Arnesh Kumar v. State of Bihar [(2014) 8 SCC 273]

The present case deals with the problem of dowry in the country and the rights of an accused in a dowry case against him. The case deals with section 498A of the Indian Penal Code and Section 4 of the Dowry Prohibition Act.

Section 498A of the Indian Penal Code was added by The Criminal Law (Second Amendment) Act that states that “Husband or relative of husband of a woman subjecting her to cruelty.—Whoever, being the husband or the relative of the husband of a woman, subjects such woman to cruelty shall be pun­ished with imprisonment for a term which may extend to three years and shall also be liable to fine.[1]” which gives the following ingredients to this section and make it highly important:

  • The woman must be married;
  • She must be subjected to cruelty or harassment; and
  • Such cruelty or harassment must have been inflicted either by the husband of the woman or by the relative of her husband.

Here cruelty can include:

  • Any willful conduct that is of such a nature as is likely to push the woman to commit suicide or to cause grave injury or danger to life, limb, or health (whether mental or physical) of the woman; or
  • Harassment of the woman where such harassment is done with a view to coercing her to fulfill any unlawful demand for any property or valuable security or is done on account of failure by her or any person related to her to fulfill such demand.

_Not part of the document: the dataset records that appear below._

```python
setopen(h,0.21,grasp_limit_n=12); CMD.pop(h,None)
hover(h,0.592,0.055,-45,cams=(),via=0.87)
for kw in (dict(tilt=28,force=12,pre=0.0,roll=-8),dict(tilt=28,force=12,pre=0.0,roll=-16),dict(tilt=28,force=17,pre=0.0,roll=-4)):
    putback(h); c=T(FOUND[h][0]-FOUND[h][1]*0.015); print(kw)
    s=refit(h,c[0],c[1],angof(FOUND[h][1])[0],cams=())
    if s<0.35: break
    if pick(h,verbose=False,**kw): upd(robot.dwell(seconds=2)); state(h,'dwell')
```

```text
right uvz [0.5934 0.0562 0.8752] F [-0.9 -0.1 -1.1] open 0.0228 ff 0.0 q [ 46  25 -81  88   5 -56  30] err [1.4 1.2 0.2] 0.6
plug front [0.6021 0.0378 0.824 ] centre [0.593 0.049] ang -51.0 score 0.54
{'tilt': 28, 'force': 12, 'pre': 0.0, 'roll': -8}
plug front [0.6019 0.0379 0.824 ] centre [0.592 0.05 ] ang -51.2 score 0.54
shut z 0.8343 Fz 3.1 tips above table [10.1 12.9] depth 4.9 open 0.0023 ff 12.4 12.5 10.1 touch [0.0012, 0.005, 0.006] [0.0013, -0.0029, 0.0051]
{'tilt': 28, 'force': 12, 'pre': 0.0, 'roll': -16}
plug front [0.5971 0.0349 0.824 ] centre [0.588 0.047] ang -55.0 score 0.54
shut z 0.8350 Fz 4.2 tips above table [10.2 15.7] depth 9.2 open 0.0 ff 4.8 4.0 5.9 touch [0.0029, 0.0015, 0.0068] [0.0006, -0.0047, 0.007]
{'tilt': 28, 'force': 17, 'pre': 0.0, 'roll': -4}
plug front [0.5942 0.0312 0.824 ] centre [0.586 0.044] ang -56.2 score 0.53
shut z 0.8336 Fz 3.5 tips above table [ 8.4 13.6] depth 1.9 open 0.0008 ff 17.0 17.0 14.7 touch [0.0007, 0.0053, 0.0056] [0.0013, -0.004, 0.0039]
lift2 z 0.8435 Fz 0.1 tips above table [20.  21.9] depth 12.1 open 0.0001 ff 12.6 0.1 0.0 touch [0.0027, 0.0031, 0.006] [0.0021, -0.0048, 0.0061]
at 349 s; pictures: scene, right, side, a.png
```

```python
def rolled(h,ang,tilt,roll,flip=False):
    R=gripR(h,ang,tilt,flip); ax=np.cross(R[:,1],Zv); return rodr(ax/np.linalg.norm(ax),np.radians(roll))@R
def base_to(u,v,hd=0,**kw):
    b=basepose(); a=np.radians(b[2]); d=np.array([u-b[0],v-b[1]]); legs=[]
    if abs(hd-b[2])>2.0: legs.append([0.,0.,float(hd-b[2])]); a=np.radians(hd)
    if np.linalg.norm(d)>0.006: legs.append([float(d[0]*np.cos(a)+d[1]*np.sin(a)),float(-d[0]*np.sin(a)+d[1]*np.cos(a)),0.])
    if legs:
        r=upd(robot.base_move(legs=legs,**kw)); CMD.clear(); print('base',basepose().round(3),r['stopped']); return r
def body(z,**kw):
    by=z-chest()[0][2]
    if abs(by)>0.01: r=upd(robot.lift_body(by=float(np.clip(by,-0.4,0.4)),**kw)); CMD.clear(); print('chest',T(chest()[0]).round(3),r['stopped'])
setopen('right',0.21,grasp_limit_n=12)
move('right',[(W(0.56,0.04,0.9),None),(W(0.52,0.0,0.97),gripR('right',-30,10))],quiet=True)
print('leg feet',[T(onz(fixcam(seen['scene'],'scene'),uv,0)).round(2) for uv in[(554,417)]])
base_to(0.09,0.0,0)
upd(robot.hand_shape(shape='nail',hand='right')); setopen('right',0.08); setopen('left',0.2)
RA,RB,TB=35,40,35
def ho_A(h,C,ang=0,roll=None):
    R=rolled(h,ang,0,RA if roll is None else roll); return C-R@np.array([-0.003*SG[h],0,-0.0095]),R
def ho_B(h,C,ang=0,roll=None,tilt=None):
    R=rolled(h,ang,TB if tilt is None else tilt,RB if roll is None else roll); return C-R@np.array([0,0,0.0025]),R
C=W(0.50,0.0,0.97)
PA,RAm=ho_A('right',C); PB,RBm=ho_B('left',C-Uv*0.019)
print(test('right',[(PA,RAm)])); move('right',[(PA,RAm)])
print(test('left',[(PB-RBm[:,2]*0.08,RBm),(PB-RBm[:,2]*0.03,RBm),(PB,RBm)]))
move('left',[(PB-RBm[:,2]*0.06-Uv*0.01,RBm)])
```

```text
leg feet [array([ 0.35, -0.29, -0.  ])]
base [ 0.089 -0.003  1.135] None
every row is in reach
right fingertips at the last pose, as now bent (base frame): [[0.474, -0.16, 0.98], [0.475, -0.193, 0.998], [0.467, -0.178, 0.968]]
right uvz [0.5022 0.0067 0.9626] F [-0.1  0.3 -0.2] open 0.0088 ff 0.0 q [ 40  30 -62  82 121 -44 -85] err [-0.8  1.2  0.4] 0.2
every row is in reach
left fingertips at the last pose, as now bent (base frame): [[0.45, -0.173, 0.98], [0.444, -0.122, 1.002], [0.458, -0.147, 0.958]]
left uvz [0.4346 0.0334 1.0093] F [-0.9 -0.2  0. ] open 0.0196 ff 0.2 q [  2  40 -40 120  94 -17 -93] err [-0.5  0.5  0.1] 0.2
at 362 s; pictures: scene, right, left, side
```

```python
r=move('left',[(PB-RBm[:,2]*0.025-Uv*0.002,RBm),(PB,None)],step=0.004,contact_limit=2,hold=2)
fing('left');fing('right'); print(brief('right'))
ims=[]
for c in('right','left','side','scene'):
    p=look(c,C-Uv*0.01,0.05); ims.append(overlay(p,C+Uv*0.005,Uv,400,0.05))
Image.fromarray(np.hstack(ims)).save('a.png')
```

In the Indian Penal Code, Section 498A has brought a significant revision for defending women’s rights and empowerment under which any sort of extortion of property, by exposing a woman to cruelty is culpable under Section 498A. In around 80% of the cases, the episodes of abusive behavior at home or cruelty against women are identified with dowry. In this way, these rules and amendments were essential for keeping women from being mishandled and this Section is one of the significant enemies of anti-dowry laws in India.

In the judgement of the case Rajesh Sharma and ors. v. State of Uttar Pradesh and Anr.[2]and ManavAdhikar and Anr. v. Union of India and Ors.[3]the Hon’ble Supreme Court opined that there was a need to check the tendency of women to rope in all family members related to the crime of demanding dowry or not while filing a complaint alleging abuse and demand of dowry. The main direction given was for the establishment of the Family Welfare Committee which was directed to look into complaints filed under Section 498A and that no arrest shall be made until the report of the committee was duly received.

Section 4 of the Dowry Prohibition Act, 1961 states that “Penalty for demanding dowry.—If any person demands, directly or indirectly, from the parents or other relatives or guardian of a bride or bridegroom, as the case may be, any dowry, he shall be punishable with imprisonment for a term which shall not be less than six months, but which may extend to two years and with fine which may extend to ten thousand rupees. Provided that the court may, for adequate and special reasons to be mentioned in the judgment, impose a sentence of imprisonment for a term of less than six months.[4]Which generally means that asking for dowry is a punishable offense which makes a person liable to a fine of ten thousand rupees and imprisonment up to two years.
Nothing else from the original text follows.